Before getting into what that final piece of legislation was, it may help to give a brief overview of the how the state budget process evolved this year. First, it’s important to know that in Pennsylvania our fiscal year begins on July 1 each year and ends on June 30 of the following year. When we talk about how state government programs are funded, this is the time frame when the spending on the programs takes place.
Given that time frame, the Governor and the General Assembly should agree on a state budget by June 30 so the operations of the state can continue as the new fiscal year begins on July 1. If you follow the deliberations of the General Assembly, you know Pennsylvania often has trouble meeting that deadline, with the 2015-16 budget being the worst example, as a full budget was not finalized until 9 months after the deadline.
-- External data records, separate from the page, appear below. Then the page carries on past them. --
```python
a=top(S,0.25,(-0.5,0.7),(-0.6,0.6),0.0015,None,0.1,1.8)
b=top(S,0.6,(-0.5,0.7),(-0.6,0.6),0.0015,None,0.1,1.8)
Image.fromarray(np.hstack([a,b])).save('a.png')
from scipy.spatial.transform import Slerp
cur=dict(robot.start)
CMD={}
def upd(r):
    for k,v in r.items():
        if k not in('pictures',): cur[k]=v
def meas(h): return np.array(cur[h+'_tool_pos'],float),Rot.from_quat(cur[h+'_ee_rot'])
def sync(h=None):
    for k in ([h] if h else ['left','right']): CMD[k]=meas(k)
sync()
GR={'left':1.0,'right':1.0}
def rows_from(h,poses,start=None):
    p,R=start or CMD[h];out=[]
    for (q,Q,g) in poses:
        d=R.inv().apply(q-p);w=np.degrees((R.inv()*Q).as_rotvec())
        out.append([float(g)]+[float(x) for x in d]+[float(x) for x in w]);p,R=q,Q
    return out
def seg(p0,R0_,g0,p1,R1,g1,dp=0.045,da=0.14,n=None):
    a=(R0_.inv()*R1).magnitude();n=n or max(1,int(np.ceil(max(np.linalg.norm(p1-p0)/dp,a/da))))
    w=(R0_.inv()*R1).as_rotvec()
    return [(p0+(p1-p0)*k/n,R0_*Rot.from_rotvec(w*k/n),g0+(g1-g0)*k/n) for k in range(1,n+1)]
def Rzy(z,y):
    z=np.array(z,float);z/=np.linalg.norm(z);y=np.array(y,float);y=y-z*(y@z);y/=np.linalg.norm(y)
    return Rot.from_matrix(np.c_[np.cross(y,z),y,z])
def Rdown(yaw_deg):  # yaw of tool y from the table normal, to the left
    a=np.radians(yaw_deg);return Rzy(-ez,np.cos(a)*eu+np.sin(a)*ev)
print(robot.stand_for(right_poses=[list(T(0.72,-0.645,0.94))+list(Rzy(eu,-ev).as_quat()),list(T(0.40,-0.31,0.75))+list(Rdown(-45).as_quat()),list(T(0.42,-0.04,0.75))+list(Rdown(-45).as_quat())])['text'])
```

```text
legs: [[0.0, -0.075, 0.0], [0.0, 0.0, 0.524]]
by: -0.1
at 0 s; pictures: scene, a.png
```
There have been periods in Pennsylvania’s history when the lack of a budget would mean that all state government services would be suspended (and most state employees would be furloughed) but decisions by the Pennsylvania Supreme Court in the last decade have deemed that state services should continue despite the lack of a budget because Pennsylvania continues to collect revenues in the form of taxes whether a budget is approved or not.
On the other hand, without an agreed upon state budget, state payments to non-state government providers of services ceases; thus, the budget impasse of 2015-16 impacted local school districts and local providers of services such as Meals on Wheels and home health care.
Another thing that has changed in the past few years is how budget deliberations and votes take place in the General Assembly. In the past, legislation to determine how the state would spend funds and how the state would raise funds would move through the process together. This year, however, the General Assembly passed a spending plan almost two weeks before they passed the plan on how to collect the funding to pay for the spending they authorized. This led to a short period of great uncertainty in the State Capitol, as elected officials struggled to get a majority of both the Senate and the House to agree on how Pennsylvania would generate the revenue necessary to pay for the spending they had already authorized.
The spending plan passed by the General Assembly on June 30 authorized Pennsylvania to spend about $31.5 billion on all the services and programs funded by the state in 2016-17. It was projected that Pennsylvania would only generate about $30.3 billion in revenues from existing taxes and fees during the 2016-17 period, so lawmakers needed to determine how to collect an additional $1.2 billion. No one was quite sure what would happen if they didn’t approve a plan. There was speculation that all services and programs would receive a reduction in funding, but there was also discussion that the Governor could decide what services or programs would be cut.
In the end, after almost two weeks of negotiations, the House and Senate passed legislation that raised the necessary revenues to balance the budget. The Associated Press reported these revenue estimates:
- CIGARETTES: Increases the per-pack excise tax on cigarettes by $1 to $2.60 to generate $430 million.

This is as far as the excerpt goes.